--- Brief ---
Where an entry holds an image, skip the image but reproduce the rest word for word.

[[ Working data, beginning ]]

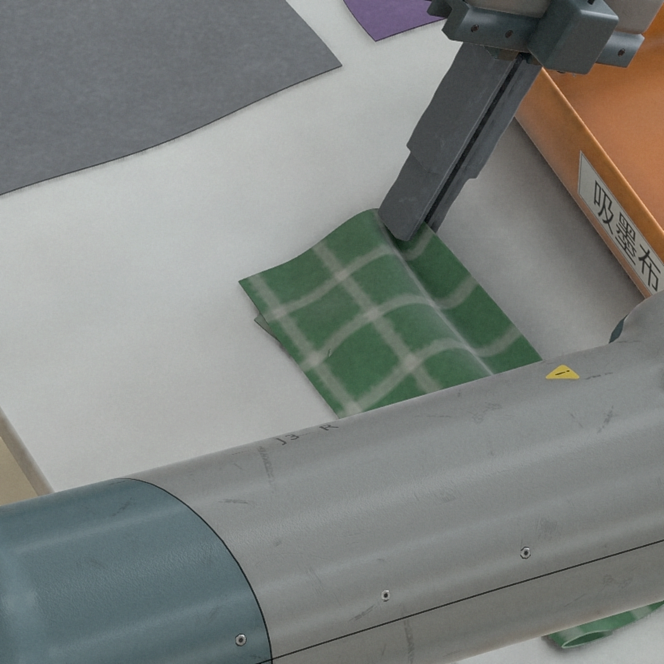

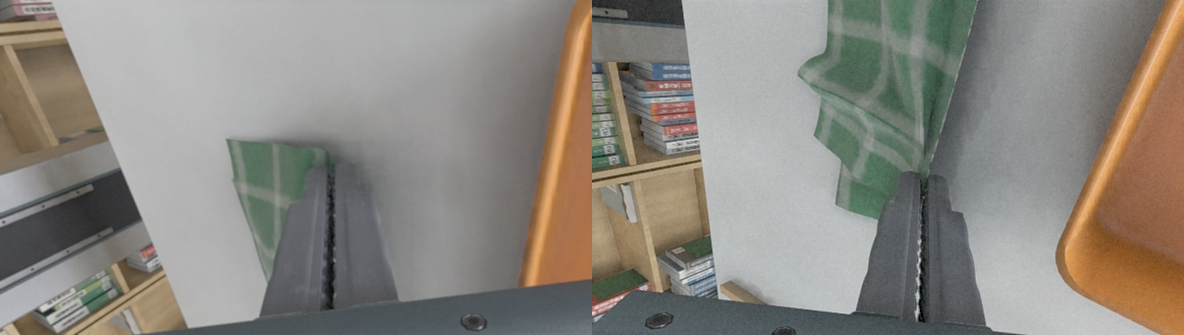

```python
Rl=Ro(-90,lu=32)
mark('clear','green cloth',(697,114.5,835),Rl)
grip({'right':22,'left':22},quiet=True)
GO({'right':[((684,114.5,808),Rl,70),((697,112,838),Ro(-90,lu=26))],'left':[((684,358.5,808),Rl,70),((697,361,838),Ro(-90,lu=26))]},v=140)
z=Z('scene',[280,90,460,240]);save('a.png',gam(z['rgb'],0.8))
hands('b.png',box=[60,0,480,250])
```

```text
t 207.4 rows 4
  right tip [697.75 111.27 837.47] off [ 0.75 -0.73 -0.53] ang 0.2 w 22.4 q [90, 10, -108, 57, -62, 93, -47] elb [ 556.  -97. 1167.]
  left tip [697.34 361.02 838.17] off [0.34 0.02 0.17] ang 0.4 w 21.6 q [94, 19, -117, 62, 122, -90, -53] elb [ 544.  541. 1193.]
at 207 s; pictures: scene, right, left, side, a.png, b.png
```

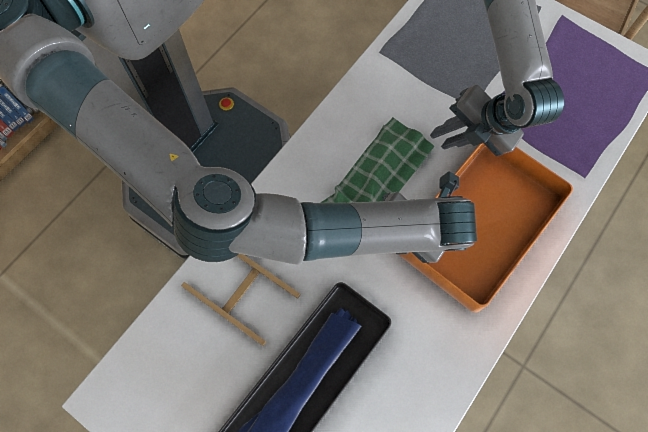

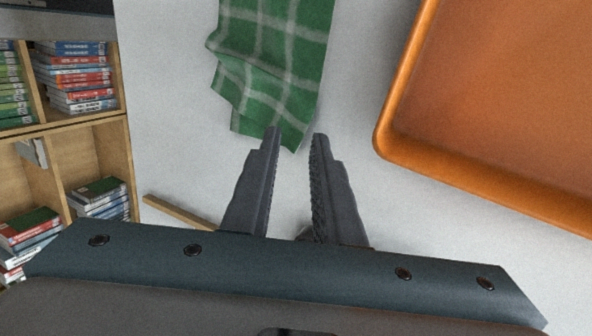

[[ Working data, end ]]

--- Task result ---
```python
Rl=Ro(-90,lu=32)
mark('clear','green cloth',(697,114.5,835),Rl)
grip({'right':22,'left':22},quiet=True)
GO({'right':[((684,114.5,808),Rl,70),((697,112,838),Ro(-90,lu=26))],'left':[((684,358.5,808),Rl,70),((697,361,838),Ro(-90,lu=26))]},v=140)
z=Z('scene',[280,90,460,240]);save('a.png',gam(z['rgb'],0.8))
hands('b.png',box=[60,0,480,250])
```

```text
t 207.4 rows 4
  right tip [697.75 111.27 837.47] off [ 0.75 -0.73 -0.53] ang 0.2 w 22.4 q [90, 10, -108, 57, -62, 93, -47] elb [ 556.  -97. 1167.]
  left tip [697.34 361.02 838.17] off [0.34 0.02 0.17] ang 0.4 w 21.6 q [94, 19, -117, 62, 122, -90, -53] elb [ 544.  541. 1193.]
at 207 s; pictures: scene, right, left, side, a.png, b.png
```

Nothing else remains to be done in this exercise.